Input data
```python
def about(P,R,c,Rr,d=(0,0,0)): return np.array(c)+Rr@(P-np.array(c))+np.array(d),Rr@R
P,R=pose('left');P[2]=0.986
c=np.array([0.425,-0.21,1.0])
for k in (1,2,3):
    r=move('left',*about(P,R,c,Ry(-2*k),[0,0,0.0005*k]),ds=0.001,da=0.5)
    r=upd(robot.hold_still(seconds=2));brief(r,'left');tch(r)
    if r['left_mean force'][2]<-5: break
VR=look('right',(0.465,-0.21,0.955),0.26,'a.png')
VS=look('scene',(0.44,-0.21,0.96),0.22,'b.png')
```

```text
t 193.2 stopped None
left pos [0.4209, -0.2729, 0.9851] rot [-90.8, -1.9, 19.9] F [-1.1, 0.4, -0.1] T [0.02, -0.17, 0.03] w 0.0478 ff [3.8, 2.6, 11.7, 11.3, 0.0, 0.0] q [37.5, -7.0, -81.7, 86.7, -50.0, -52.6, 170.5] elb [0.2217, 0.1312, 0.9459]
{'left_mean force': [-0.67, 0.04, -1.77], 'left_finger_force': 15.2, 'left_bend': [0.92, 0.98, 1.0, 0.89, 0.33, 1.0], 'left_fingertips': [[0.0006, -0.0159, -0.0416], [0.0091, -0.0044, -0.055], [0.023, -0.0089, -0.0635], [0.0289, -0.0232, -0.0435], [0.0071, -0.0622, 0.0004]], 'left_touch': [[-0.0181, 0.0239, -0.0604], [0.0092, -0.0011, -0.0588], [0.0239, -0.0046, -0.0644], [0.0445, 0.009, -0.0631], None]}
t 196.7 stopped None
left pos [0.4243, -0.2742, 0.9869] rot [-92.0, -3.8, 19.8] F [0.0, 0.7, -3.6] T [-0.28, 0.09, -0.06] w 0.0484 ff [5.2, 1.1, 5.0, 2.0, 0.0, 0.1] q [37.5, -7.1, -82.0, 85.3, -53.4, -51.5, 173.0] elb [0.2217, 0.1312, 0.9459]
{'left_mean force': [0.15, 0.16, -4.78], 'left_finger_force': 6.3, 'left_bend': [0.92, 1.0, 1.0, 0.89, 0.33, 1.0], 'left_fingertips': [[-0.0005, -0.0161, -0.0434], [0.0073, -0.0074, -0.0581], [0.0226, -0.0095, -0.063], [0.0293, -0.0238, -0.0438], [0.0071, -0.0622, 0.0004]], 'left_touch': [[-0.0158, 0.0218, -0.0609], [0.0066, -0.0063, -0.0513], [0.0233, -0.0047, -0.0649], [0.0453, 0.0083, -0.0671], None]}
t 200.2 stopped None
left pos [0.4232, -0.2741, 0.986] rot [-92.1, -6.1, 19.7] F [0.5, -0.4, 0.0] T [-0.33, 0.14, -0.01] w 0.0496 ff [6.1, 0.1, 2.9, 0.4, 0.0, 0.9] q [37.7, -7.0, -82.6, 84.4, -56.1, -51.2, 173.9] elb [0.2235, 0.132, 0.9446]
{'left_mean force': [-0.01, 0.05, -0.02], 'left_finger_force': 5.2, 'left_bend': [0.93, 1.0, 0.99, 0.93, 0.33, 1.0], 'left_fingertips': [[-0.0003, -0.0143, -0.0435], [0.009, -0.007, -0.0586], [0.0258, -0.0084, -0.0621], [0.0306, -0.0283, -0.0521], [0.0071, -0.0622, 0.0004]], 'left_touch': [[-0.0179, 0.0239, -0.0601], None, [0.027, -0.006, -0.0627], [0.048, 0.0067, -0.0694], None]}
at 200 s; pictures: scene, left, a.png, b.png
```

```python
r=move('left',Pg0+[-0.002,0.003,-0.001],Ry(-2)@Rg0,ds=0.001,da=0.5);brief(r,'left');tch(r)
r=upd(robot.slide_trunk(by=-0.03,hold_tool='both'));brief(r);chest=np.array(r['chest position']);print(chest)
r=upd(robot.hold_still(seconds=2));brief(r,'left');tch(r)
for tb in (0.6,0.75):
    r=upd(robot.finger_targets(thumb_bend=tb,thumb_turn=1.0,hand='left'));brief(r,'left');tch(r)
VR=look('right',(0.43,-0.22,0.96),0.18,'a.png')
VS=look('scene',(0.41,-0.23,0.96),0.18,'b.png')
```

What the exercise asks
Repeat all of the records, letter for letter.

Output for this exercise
```python
def about(P,R,c,Rr,d=(0,0,0)): return np.array(c)+Rr@(P-np.array(c))+np.array(d),Rr@R
P,R=pose('left');P[2]=0.986
c=np.array([0.425,-0.21,1.0])
for k in (1,2,3):
    r=move('left',*about(P,R,c,Ry(-2*k),[0,0,0.0005*k]),ds=0.001,da=0.5)
    r=upd(robot.hold_still(seconds=2));brief(r,'left');tch(r)
    if r['left_mean force'][2]<-5: break
VR=look('right',(0.465,-0.21,0.955),0.26,'a.png')
VS=look('scene',(0.44,-0.21,0.96),0.22,'b.png')
```

```text
t 193.2 stopped None
left pos [0.4209, -0.2729, 0.9851] rot [-90.8, -1.9, 19.9] F [-1.1, 0.4, -0.1] T [0.02, -0.17, 0.03] w 0.0478 ff [3.8, 2.6, 11.7, 11.3, 0.0, 0.0] q [37.5, -7.0, -81.7, 86.7, -50.0, -52.6, 170.5] elb [0.2217, 0.1312, 0.9459]
{'left_mean force': [-0.67, 0.04, -1.77], 'left_finger_force': 15.2, 'left_bend': [0.92, 0.98, 1.0, 0.89, 0.33, 1.0], 'left_fingertips': [[0.0006, -0.0159, -0.0416], [0.0091, -0.0044, -0.055], [0.023, -0.0089, -0.0635], [0.0289, -0.0232, -0.0435], [0.0071, -0.0622, 0.0004]], 'left_touch': [[-0.0181, 0.0239, -0.0604], [0.0092, -0.0011, -0.0588], [0.0239, -0.0046, -0.0644], [0.0445, 0.009, -0.0631], None]}
t 196.7 stopped None
left pos [0.4243, -0.2742, 0.9869] rot [-92.0, -3.8, 19.8] F [0.0, 0.7, -3.6] T [-0.28, 0.09, -0.06] w 0.0484 ff [5.2, 1.1, 5.0, 2.0, 0.0, 0.1] q [37.5, -7.1, -82.0, 85.3, -53.4, -51.5, 173.0] elb [0.2217, 0.1312, 0.9459]
{'left_mean force': [0.15, 0.16, -4.78], 'left_finger_force': 6.3, 'left_bend': [0.92, 1.0, 1.0, 0.89, 0.33, 1.0], 'left_fingertips': [[-0.0005, -0.0161, -0.0434], [0.0073, -0.0074, -0.0581], [0.0226, -0.0095, -0.063], [0.0293, -0.0238, -0.0438], [0.0071, -0.0622, 0.0004]], 'left_touch': [[-0.0158, 0.0218, -0.0609], [0.0066, -0.0063, -0.0513], [0.0233, -0.0047, -0.0649], [0.0453, 0.0083, -0.0671], None]}
t 200.2 stopped None
left pos [0.4232, -0.2741, 0.986] rot [-92.1, -6.1, 19.7] F [0.5, -0.4, 0.0] T [-0.33, 0.14, -0.01] w 0.0496 ff [6.1, 0.1, 2.9, 0.4, 0.0, 0.9] q [37.7, -7.0, -82.6, 84.4, -56.1, -51.2, 173.9] elb [0.2235, 0.132, 0.9446]
{'left_mean force': [-0.01, 0.05, -0.02], 'left_finger_force': 5.2, 'left_bend': [0.93, 1.0, 0.99, 0.93, 0.33, 1.0], 'left_fingertips': [[-0.0003, -0.0143, -0.0435], [0.009, -0.007, -0.0586], [0.0258, -0.0084, -0.0621], [0.0306, -0.0283, -0.0521], [0.0071, -0.0622, 0.0004]], 'left_touch': [[-0.0179, 0.0239, -0.0601], None, [0.027, -0.006, -0.0627], [0.048, 0.0067, -0.0694], None]}
at 200 s; pictures: scene, left, a.png, b.png
```

```python
r=move('left',Pg0+[-0.002,0.003,-0.001],Ry(-2)@Rg0,ds=0.001,da=0.5);brief(r,'left');tch(r)
r=upd(robot.slide_trunk(by=-0.03,hold_tool='both'));brief(r);chest=np.array(r['chest position']);print(chest)
r=upd(robot.hold_still(seconds=2));brief(r,'left');tch(r)
for tb in (0.6,0.75):
    r=upd(robot.finger_targets(thumb_bend=tb,thumb_turn=1.0,hand='left'));brief(r,'left');tch(r)
VR=look('right',(0.43,-0.22,0.96),0.18,'a.png')
VS=look('scene',(0.41,-0.23,0.96),0.18,'b.png')
```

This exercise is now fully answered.